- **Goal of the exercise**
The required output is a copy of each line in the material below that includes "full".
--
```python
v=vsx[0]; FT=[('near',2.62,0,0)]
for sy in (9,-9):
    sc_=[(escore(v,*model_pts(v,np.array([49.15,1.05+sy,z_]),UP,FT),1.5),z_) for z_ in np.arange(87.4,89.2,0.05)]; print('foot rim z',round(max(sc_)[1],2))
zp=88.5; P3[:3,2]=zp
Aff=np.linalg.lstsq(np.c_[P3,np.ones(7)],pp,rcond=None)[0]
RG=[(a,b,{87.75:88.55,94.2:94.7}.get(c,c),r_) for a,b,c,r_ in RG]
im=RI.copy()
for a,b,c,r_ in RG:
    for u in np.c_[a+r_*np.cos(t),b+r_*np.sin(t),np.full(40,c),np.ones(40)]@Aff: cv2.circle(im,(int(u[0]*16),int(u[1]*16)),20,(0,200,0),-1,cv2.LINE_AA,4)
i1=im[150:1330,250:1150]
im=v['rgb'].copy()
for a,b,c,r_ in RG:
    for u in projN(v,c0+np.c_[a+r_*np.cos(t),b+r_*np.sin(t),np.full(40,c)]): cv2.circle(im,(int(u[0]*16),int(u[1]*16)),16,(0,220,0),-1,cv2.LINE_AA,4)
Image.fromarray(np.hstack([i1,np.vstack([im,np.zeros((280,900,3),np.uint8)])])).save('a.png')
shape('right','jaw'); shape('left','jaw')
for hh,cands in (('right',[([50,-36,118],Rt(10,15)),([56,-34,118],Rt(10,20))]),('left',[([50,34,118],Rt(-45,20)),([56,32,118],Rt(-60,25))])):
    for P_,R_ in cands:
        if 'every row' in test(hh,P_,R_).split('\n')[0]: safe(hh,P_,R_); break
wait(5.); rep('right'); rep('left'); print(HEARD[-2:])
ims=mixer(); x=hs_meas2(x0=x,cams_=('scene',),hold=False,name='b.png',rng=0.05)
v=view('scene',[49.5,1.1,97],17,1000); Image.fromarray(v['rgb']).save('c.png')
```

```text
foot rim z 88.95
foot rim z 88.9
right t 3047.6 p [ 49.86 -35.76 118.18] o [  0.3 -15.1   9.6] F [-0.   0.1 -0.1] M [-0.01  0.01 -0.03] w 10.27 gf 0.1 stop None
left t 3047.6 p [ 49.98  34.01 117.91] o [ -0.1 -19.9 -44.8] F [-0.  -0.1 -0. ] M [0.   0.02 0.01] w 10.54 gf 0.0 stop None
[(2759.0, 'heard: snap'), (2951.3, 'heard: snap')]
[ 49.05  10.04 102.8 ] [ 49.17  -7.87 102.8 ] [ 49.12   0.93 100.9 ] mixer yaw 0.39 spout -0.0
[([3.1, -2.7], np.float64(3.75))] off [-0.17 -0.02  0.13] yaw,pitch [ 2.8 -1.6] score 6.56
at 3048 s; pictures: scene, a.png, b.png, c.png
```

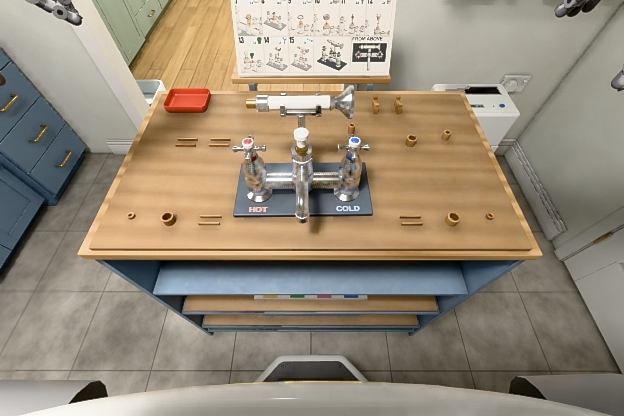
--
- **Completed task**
    for u in np.c_[a+r_*np.cos(t),b+r_*np.sin(t),np.full(40,c),np.ones(40)]@Aff: cv2.circle(im,(int(u[0]*16),int(u[1]*16)),20,(0,200,0),-1,cv2.LINE_AA,4)
    for u in projN(v,c0+np.c_[a+r_*np.cos(t),b+r_*np.sin(t),np.full(40,c)]): cv2.circle(im,(int(u[0]*16),int(u[1]*16)),16,(0,220,0),-1,cv2.LINE_AA,4)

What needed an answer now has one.